Next, we employed wildland fire models to determine wildland fire suppression costs per acre in order to predict changes in wildland fire suppression costs. Using FlamMap via the ArcFuels extension in conjunction with ArcGIS, we selected the factors of “flame length,” “crown fire activity,” and “burn probability” to categorize the
potential of severe wildfire across the landscape. We then established a baseline analysis with the fire models to show how the restoration treatments affected fire behavior on the treated landscape. Since the restoration treatments produced reductions in wildland fire probability and/or wildland fire severity potential, we were then able to estimate the changes in wildland fire suppression costs. Comparing the expected reduction in wildfire suppression costs with treatment costs will provide a metric for the cost-benefit analysis of treatment costs to avoided wildland fire suppression costs for a given NVC level.
Our initial study area for modeling fire behavior is a portion of the Coconino National Forest, which is south/ southeast of the City of Flagstaff, Arizona and is designated as restoration unit 1 (RU1) as part of the CFLRP-funded Four Forest Restoration Initiative Project, or 4FRI (Figure 1).

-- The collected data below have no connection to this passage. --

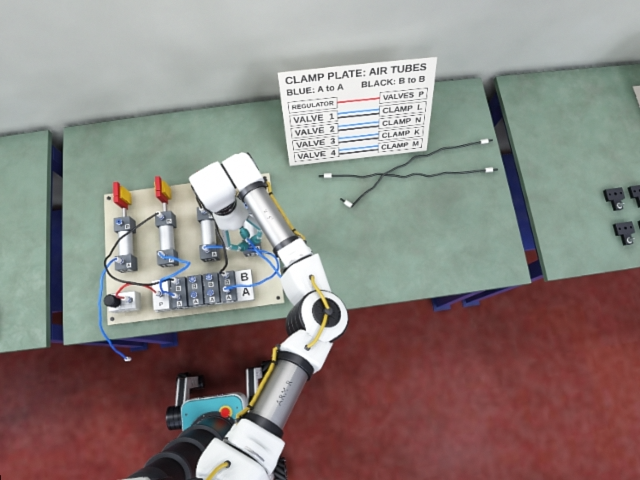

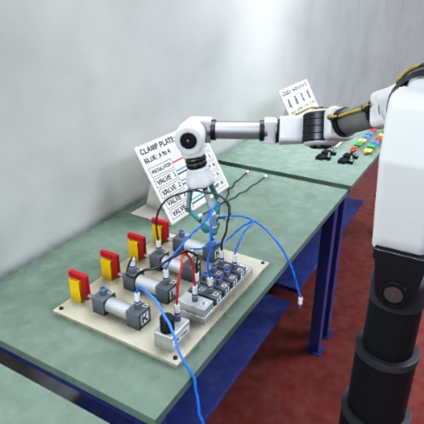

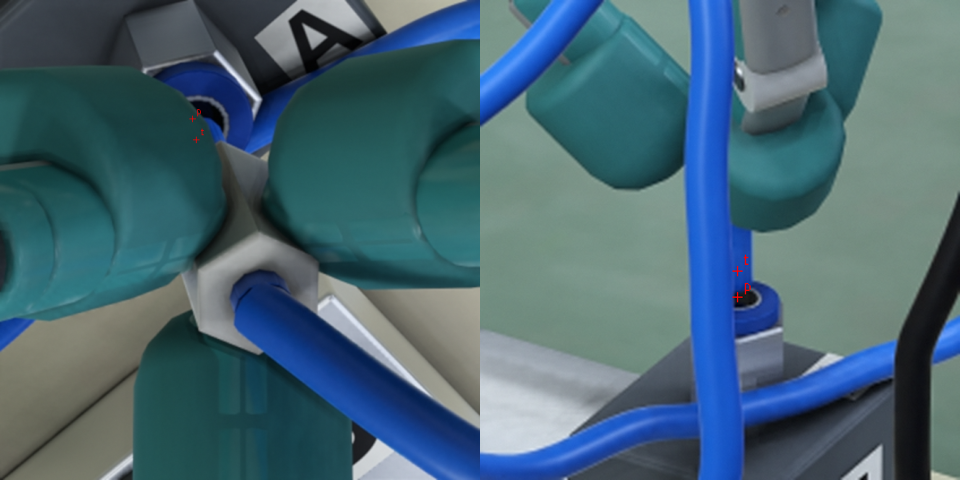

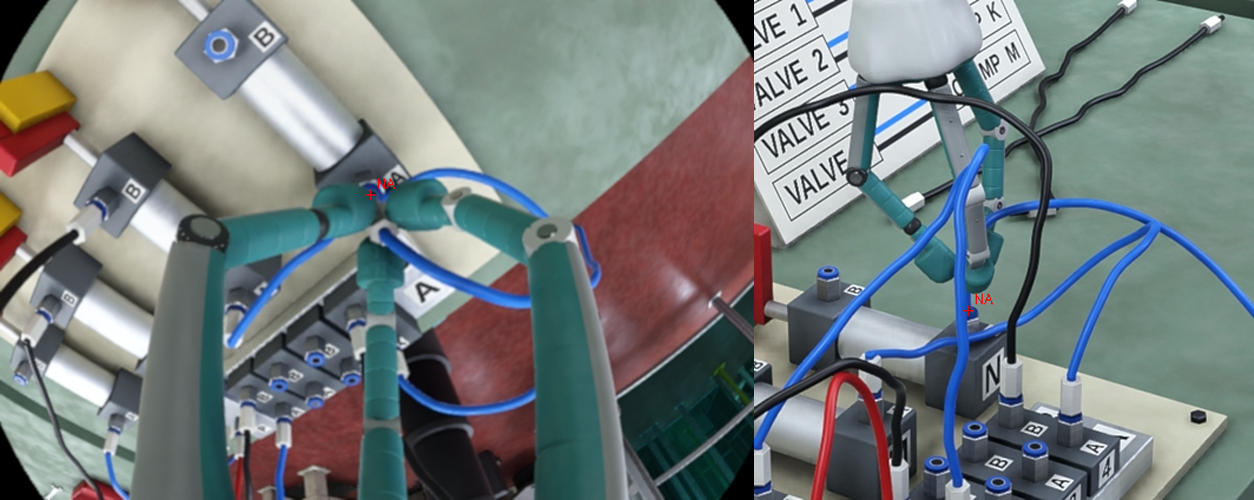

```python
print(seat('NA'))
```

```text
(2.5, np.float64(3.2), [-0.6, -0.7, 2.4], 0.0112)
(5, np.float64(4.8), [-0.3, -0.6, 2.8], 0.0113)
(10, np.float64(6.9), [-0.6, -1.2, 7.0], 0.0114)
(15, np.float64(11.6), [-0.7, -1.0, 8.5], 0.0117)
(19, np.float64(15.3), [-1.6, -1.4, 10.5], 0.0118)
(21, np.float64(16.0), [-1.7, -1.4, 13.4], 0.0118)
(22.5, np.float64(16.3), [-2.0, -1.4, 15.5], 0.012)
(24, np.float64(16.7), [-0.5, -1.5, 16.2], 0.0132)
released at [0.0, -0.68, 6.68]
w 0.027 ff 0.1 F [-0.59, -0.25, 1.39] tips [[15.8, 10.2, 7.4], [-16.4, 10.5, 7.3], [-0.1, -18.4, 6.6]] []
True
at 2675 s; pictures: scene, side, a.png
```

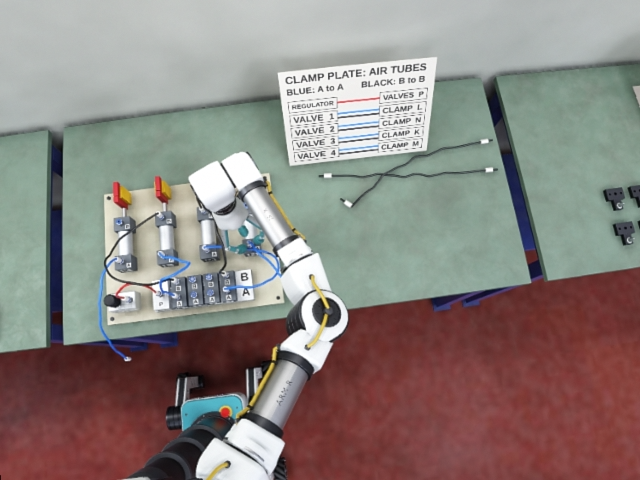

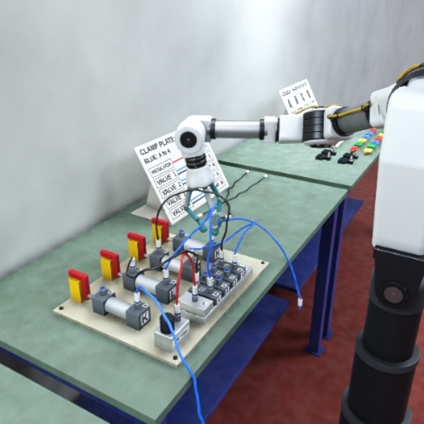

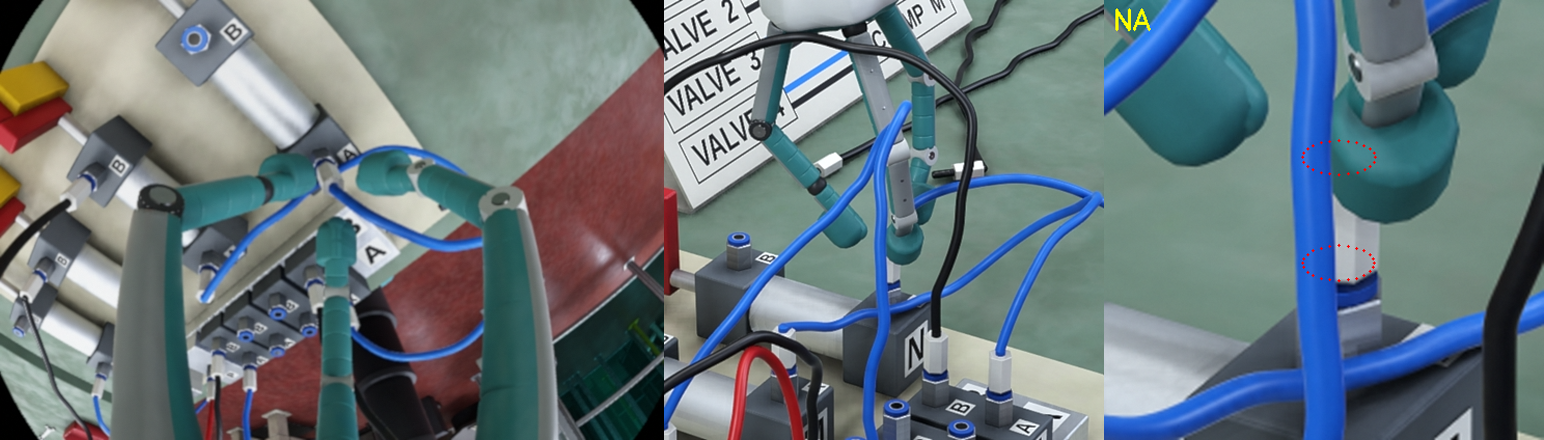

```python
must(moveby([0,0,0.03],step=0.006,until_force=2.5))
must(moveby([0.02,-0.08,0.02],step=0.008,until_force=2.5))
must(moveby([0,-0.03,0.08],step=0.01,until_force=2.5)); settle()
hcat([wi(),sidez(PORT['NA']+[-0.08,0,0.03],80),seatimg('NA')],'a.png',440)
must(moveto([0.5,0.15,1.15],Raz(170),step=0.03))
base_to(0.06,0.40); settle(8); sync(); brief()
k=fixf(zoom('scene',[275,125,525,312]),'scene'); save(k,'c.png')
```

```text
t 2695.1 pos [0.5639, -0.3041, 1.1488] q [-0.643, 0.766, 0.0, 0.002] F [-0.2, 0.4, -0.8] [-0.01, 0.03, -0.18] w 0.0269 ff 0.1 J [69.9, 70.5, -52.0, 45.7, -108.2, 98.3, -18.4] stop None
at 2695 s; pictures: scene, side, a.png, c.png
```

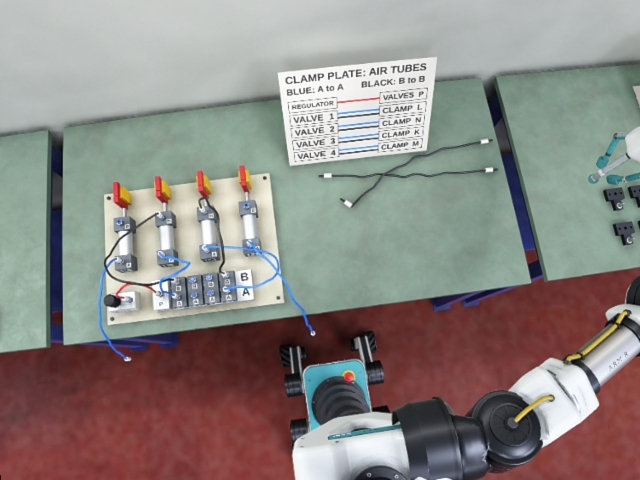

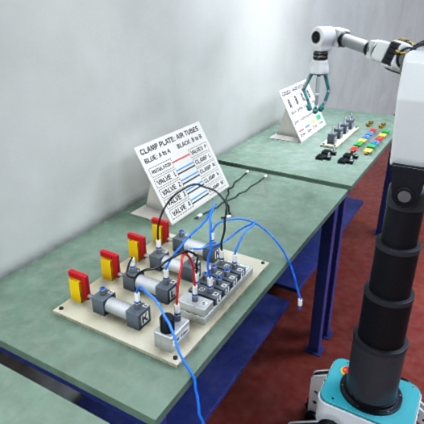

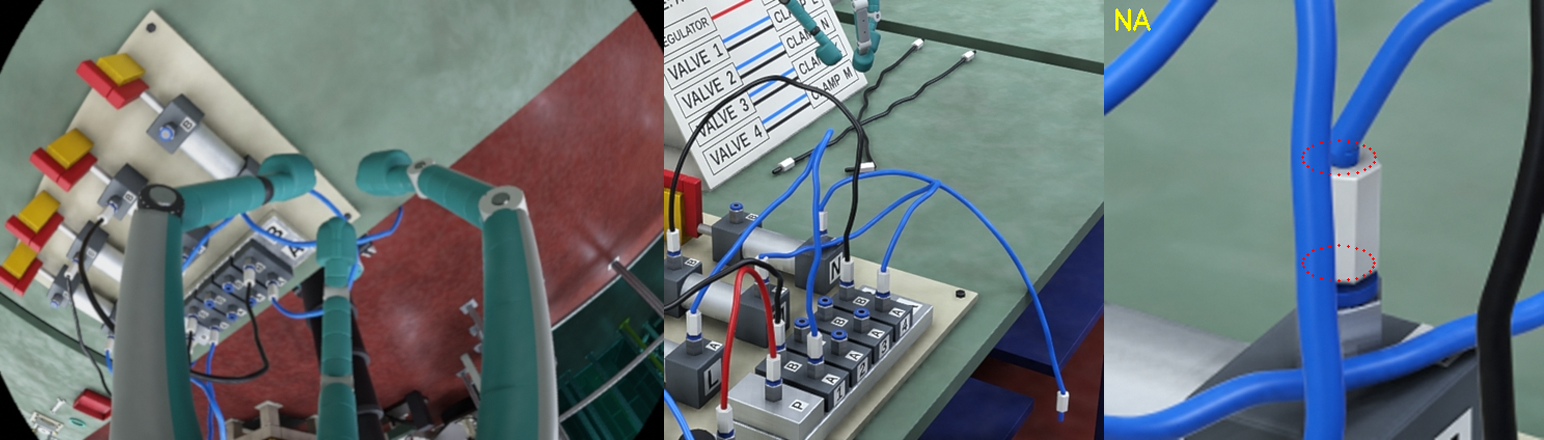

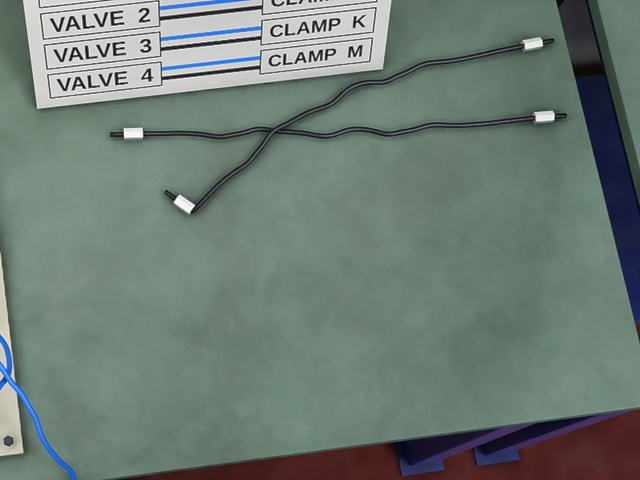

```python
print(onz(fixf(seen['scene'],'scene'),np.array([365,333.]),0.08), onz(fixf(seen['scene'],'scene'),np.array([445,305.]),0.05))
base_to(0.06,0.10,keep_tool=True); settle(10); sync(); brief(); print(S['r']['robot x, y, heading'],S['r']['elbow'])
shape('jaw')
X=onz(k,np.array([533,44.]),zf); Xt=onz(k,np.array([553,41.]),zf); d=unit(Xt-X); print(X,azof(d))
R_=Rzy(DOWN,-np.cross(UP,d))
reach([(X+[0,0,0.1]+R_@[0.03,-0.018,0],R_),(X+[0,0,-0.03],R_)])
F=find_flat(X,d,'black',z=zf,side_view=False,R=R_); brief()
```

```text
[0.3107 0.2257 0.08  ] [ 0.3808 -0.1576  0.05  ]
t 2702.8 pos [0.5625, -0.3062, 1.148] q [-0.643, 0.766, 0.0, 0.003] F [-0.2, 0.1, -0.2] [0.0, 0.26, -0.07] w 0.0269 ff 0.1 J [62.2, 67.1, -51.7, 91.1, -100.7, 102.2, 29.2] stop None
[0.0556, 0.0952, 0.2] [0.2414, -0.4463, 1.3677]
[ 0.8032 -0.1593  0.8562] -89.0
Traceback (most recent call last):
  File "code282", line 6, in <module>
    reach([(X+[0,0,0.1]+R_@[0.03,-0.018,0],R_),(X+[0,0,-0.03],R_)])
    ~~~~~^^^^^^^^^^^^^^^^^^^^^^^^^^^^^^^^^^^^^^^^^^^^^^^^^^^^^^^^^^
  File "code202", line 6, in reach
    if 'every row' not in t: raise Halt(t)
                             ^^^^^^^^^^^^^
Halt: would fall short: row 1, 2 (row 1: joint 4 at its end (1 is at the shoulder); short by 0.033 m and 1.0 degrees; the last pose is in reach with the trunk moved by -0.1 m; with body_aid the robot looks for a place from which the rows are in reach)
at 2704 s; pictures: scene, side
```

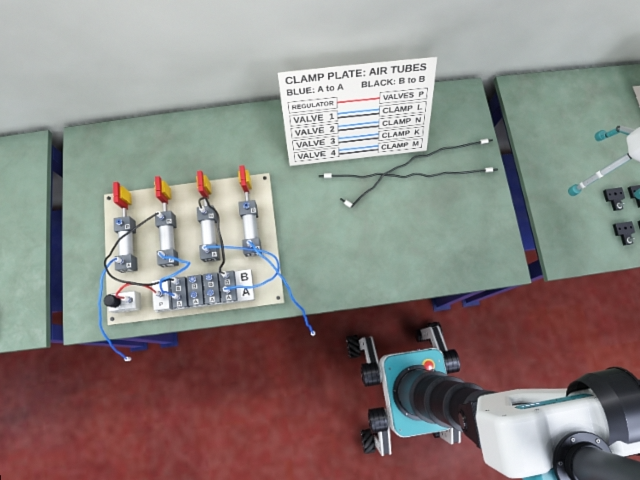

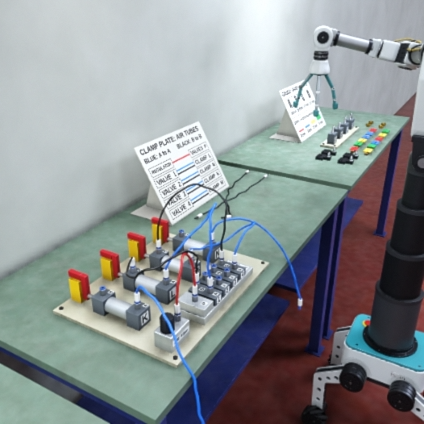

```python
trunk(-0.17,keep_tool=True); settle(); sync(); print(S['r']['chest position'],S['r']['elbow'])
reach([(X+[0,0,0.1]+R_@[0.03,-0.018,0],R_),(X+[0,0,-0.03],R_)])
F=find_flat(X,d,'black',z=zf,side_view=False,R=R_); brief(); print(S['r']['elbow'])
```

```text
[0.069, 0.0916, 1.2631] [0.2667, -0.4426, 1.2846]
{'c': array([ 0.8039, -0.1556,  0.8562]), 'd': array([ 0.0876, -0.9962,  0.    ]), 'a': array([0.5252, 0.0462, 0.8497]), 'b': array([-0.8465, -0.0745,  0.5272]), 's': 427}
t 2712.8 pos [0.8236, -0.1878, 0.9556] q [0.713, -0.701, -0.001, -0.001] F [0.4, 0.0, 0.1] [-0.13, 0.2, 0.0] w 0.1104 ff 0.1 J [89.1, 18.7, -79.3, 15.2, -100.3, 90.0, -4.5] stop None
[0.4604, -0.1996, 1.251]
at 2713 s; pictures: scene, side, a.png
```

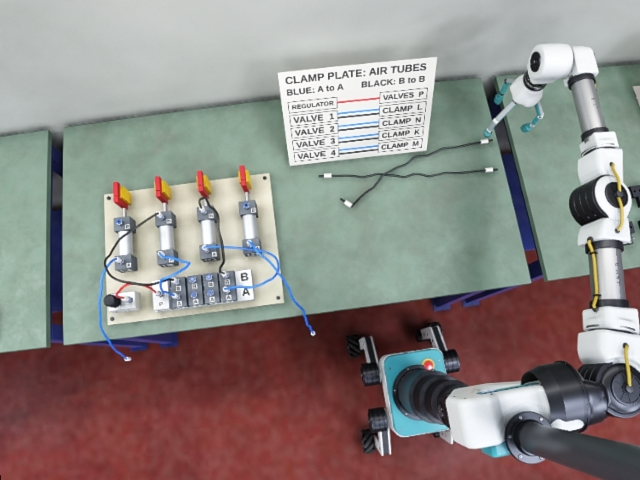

Current analysis of the landscape is limited strictly to reducing the costs of wildland fire suppression (C). We have not incorporated treatment costs into the calculation of C, because final costs of the proposed treatment are highly uncertain at this point depending on the rate of resulting biomass utilization from the 4FRI project. For example, past estimates of similar mechanical thinning operations in the area was $300–$433 per acre, but the current contractor proposed to pay the USFS up to $22 per acre for recovery of the materials. If fire suppression costs are to be mitigated, it seems appropriate to focus on the factors and treatments that relate to fires categorized as “large” in size or where the severe wildfire threat is greatest (Pollet and Omi 2002). We used the current conditions of the entire 4FRI landscape to create the landscape files (LCPs) for the fire modeling carried out in FlamMap, version 3 (Mary Lata and Neil McCuster, personal communication). The LCP consisted of a compilation of fuel model, canopy cover, height to live crown (canopy base height), canopy bulk density, slope, aspect, and elevation raster layers. The LCP was then cropped to focus on the 4FRI treatment area, RU1. Two files—a fuel moisture file and a wind file—were created to approximate environmental conditions. Each file was based on conditions observed during the Schultz Fire, which occurred under non-extreme fire conditions. The Schultz Fire burned more than 15,000 acres north of Flagstaff in 2010,
Figure 1. Study Area RU 1 within the 4FRI (Source: Four
Forest Restoration Initiative Draft Proposed Action Scoping
and we assumed the fire conditions for the Schulz Fire were conservative and would be present in the RU1 area during fire season. Wind speed and direction were also based on conditions during the Schultz Fire, that is, a 20-mph wind out of the southwest (Mary Lata, personal communication). We used the Scott/Reinhardt 2001 Crown Fire Calculation Method (Scott and Reinhardt 2001) to calculate flame length and crown fire activity outputs in FlamMap.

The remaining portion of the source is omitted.